La moitié des huit journalistes assassinés au Mexique cette année ont posté sur Facebook quelques heures avant leur assassinat. Presque tous se sont appuyés sur la plate-forme pour faire connaître leurs histoires.

Par Emily Green 11 novembre 2021​

JACINTO ROMERO FLORES A ÉTÉ ASSASSINÉ EN AOÛT, L'UN DES HUIT JOURNALISTES ASSASSINÉS AU MEXIQUE CETTE ANNÉE. SON TALK-SHOW A ÉTÉ TRANSMIS VIA FACEBOOK.

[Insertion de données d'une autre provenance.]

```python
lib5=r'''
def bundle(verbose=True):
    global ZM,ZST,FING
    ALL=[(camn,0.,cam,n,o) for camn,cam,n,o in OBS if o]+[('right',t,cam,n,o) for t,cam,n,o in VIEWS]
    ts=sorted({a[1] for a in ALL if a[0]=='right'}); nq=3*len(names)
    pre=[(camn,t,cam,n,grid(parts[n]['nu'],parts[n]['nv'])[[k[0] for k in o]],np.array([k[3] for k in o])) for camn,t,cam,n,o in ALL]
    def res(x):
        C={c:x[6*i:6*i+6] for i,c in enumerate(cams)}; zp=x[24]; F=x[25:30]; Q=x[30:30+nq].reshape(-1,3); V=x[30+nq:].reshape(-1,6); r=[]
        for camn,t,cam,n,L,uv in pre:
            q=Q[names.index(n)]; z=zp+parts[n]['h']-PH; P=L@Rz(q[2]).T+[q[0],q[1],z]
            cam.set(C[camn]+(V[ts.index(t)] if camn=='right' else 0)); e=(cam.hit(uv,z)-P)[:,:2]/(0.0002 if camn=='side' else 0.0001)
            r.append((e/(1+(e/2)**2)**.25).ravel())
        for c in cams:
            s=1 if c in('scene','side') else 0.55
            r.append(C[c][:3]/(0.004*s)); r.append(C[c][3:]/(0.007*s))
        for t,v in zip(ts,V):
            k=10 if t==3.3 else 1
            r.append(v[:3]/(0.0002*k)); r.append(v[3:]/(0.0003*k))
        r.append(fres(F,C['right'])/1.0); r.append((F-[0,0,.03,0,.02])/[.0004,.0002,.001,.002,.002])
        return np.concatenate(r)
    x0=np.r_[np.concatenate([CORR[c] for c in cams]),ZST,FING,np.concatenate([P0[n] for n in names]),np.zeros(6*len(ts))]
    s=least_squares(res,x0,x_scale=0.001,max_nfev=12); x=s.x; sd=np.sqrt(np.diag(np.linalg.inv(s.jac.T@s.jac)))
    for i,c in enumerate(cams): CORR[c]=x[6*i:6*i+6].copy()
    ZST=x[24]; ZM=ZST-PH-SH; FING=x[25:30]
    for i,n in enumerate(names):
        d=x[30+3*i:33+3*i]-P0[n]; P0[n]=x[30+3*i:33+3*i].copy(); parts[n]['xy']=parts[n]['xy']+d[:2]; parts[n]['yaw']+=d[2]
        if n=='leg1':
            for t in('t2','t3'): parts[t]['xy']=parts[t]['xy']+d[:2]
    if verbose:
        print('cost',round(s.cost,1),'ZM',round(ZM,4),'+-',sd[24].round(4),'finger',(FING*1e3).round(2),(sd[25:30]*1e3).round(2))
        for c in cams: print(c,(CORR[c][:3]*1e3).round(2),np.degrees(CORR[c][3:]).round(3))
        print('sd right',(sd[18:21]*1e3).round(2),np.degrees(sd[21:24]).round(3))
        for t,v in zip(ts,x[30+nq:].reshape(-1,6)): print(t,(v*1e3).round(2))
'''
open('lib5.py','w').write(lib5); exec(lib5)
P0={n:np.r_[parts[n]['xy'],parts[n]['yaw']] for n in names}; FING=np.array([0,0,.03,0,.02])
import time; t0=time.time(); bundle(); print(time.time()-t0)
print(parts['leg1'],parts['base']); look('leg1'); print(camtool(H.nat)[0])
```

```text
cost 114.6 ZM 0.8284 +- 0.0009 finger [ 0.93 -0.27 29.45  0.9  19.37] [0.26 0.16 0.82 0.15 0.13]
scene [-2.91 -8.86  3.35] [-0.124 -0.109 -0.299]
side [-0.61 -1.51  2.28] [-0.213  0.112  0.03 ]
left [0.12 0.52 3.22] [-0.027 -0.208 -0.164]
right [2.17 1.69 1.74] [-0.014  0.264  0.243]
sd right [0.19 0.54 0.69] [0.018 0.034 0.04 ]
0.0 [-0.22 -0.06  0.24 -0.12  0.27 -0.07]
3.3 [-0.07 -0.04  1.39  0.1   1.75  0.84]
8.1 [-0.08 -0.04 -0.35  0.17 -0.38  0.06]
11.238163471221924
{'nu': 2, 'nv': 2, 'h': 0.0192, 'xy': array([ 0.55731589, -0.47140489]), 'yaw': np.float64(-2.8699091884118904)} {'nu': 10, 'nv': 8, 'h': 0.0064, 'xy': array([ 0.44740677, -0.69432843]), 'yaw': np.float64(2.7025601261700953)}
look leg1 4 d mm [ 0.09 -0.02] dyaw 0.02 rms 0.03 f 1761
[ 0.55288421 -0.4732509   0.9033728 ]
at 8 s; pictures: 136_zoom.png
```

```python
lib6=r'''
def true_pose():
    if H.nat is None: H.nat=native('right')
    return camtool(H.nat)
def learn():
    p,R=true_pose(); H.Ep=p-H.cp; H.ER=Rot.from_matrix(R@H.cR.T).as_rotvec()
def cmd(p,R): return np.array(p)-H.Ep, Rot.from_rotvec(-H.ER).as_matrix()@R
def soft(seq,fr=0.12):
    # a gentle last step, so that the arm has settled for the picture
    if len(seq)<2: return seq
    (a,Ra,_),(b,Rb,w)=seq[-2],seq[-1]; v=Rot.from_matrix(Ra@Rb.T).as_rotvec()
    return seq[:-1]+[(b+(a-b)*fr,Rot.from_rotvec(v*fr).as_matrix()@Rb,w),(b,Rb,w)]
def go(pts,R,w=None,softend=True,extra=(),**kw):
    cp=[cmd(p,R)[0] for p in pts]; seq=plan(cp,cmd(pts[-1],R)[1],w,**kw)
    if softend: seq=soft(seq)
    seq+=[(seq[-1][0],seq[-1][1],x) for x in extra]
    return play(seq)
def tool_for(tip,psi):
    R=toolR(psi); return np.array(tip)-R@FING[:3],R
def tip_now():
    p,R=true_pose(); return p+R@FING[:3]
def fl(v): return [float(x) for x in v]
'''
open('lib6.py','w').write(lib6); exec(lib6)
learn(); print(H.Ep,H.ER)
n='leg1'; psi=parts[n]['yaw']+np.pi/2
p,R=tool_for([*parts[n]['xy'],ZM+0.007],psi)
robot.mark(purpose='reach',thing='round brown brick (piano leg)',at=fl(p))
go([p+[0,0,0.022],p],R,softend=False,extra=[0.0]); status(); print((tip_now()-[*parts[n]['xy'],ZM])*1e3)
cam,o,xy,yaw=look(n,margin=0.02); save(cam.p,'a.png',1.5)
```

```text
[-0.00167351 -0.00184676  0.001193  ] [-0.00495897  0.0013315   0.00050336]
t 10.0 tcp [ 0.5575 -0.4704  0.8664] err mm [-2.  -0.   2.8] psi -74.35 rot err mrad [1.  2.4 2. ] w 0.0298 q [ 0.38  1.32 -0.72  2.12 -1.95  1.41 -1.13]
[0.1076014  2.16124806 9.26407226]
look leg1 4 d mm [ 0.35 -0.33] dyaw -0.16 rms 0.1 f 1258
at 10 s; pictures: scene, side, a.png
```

MEXICO CITY - Dans les dernières heures de la vie de Fredy López Arévalo, il a publié sur Facebook des photos et des vidéos de sa famille réunie autour d'une grande table pour célébrer le 83e anniversaire de sa mère. « Un punch à la noix de coco pour la fille qui fête son anniversaire ! », a écrit López juste avant 17 heures le 28 octobre.
Alors qu'il rentrait de la fête trois heures plus tard, López a été abattu d'une seule balle dans la tête. Son assassin l'attendait alors qu'il s'arrêtait chez lui à San Cristóbal de las Casas, dans l'État du Chiapas, au sud du MexiqueLópez sortait une boîte d'avocats du coffre de sa voiture lorsqu'un homme est sorti de l'ombre et a appuyé sur la gâchette. Le père de six enfants est décédé sur le coup.
Il était le huitième journaliste assassiné au Mexique cette année, le nombre le plus élevé au monde, selon le Committee to Protect Journalists, un groupe international de défense des droits. Le neuvième, un journaliste du média conservateur Breitbart, est décédé dans de mystérieuses circonstances de noyade en octobre lors d'un voyage de reportage sur un groupe de milices dans le sud du Mexique.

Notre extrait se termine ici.